The 3-month score came in at 22-9 favoring positive with energy, commodities, power, materials, industrials, and builders high on the leaderboard. That mix is not signaling fears of contraction. E&P (XOP), Energy (XLE) and Base Metals (DBB) are the top 3 followed by the Builders ETF (XHB) that continue to impress and already has seen homebuilders put up some strong March quarter earnings reports.
Over on the right in the bottom rankings we see Regional Banks still feeling the concerns around asset quality and worries over the next NYCB type headline. Interestingly, the broader Financials ETF just missed the top quartile as the regional bank names are still somewhat segregated from the group in risk-reward profiles. The market has seen a fair amount of disagreement on how this commercial real estate cycle will play out and what it means for regionals.
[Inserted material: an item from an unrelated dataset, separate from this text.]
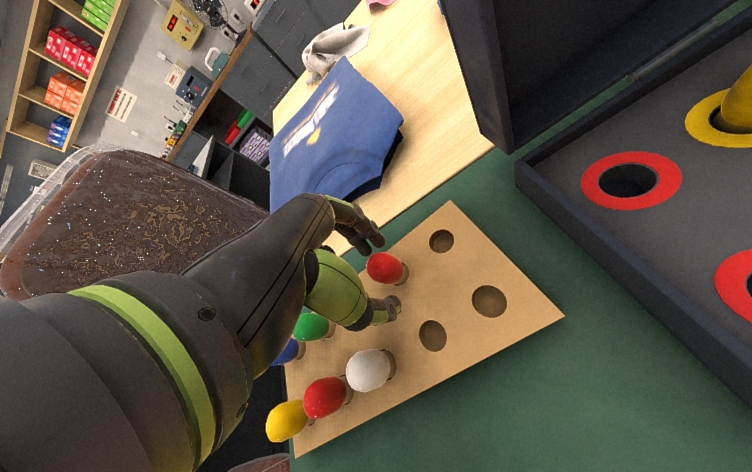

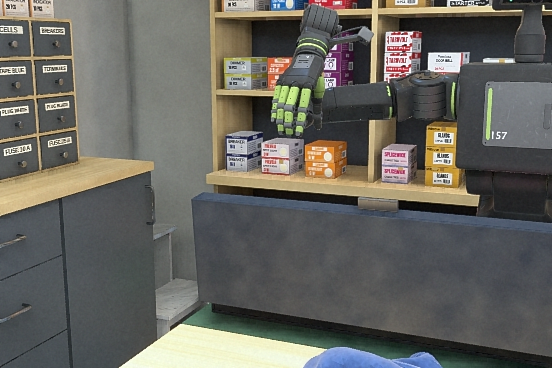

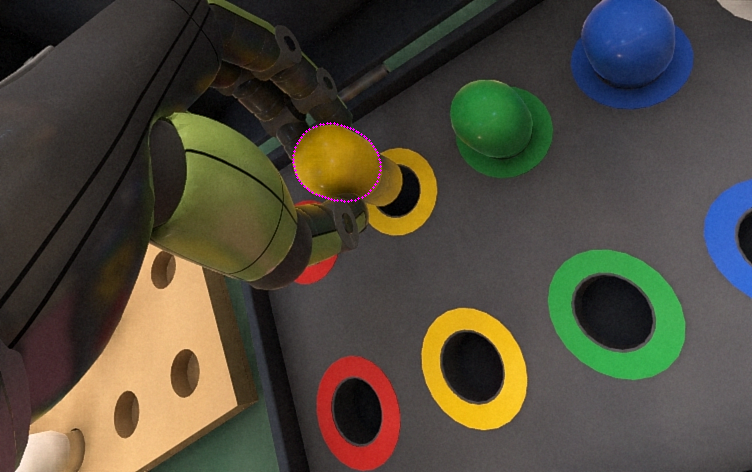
We see 4 of the 6 bond ETFs in negative range with TLT second to last and joined in the red by LQD, AGG, and GOVT with HYG just across the divide and EMB a bit up the rankings.
The LTM rankings show 28-3 favoring positive with TLT in last with GOVT and AGG in the red as fixed income has lagged on the UST curve. LQD was barely in positive range while EMB made it into the black at the top of the bottom quartile.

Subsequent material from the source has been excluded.